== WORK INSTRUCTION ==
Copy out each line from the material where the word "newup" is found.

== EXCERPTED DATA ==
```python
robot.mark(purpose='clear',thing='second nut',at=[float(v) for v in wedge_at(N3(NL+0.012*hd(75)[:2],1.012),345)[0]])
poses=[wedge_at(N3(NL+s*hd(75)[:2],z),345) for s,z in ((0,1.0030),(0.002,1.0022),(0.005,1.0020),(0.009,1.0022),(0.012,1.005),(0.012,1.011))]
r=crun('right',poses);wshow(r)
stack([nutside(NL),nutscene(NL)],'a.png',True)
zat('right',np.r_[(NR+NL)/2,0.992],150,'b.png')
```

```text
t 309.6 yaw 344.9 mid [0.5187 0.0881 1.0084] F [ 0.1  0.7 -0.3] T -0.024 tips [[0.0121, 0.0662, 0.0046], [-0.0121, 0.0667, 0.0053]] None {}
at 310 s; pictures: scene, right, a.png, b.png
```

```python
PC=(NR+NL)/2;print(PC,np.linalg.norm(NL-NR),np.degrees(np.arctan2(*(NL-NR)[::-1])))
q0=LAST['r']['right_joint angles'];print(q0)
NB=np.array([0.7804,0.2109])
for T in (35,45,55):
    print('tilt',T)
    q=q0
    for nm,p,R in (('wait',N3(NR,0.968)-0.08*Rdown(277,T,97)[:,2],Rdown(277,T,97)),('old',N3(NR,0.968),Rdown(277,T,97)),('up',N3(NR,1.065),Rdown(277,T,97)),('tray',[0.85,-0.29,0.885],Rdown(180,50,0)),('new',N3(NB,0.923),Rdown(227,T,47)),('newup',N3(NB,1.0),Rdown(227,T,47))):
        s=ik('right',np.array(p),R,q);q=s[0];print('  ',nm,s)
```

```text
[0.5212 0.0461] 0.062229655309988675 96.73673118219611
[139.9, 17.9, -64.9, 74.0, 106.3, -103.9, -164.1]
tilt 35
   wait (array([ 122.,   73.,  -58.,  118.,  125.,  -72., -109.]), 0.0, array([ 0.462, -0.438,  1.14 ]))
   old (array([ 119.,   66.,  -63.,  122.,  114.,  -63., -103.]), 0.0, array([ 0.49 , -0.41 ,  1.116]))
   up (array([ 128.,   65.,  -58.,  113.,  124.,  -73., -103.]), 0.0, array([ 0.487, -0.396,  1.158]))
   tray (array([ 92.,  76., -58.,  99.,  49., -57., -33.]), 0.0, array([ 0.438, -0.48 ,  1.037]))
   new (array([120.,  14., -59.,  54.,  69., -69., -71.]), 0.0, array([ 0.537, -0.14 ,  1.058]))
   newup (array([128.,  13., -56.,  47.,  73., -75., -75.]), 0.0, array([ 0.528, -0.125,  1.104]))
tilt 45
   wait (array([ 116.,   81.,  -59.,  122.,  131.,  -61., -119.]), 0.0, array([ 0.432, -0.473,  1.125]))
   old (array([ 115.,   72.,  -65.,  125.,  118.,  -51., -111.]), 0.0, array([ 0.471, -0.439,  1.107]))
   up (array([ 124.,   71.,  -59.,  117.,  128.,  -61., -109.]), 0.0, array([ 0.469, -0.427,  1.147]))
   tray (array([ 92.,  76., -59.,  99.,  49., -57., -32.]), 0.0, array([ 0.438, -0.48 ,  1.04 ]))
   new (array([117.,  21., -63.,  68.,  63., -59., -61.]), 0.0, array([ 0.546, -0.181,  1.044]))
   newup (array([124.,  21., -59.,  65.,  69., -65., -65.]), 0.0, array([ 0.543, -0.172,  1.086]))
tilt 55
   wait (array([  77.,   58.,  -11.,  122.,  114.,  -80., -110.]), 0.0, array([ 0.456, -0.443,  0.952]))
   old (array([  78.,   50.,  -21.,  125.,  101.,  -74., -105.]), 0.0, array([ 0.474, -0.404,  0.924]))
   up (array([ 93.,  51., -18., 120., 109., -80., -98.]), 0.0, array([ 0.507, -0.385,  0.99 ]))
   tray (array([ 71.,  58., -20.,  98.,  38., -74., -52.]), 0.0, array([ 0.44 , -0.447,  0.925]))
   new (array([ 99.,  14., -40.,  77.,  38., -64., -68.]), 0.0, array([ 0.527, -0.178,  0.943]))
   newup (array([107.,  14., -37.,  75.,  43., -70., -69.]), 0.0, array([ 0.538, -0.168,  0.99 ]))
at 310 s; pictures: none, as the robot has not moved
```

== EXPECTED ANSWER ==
    for nm,p,R in (('wait',N3(NR,0.968)-0.08*Rdown(277,T,97)[:,2],Rdown(277,T,97)),('old',N3(NR,0.968),Rdown(277,T,97)),('up',N3(NR,1.065),Rdown(277,T,97)),('tray',[0.85,-0.29,0.885],Rdown(180,50,0)),('new',N3(NB,0.923),Rdown(227,T,47)),('newup',N3(NB,1.0),Rdown(227,T,47))):
   newup (array([128.,  13., -56.,  47.,  73., -75., -75.]), 0.0, array([ 0.528, -0.125,  1.104]))
   newup (array([124.,  21., -59.,  65.,  69., -65., -65.]), 0.0, array([ 0.543, -0.172,  1.086]))
   newup (array([107.,  14., -37.,  75.,  43., -70., -69.]), 0.0, array([ 0.538, -0.168,  0.99 ]))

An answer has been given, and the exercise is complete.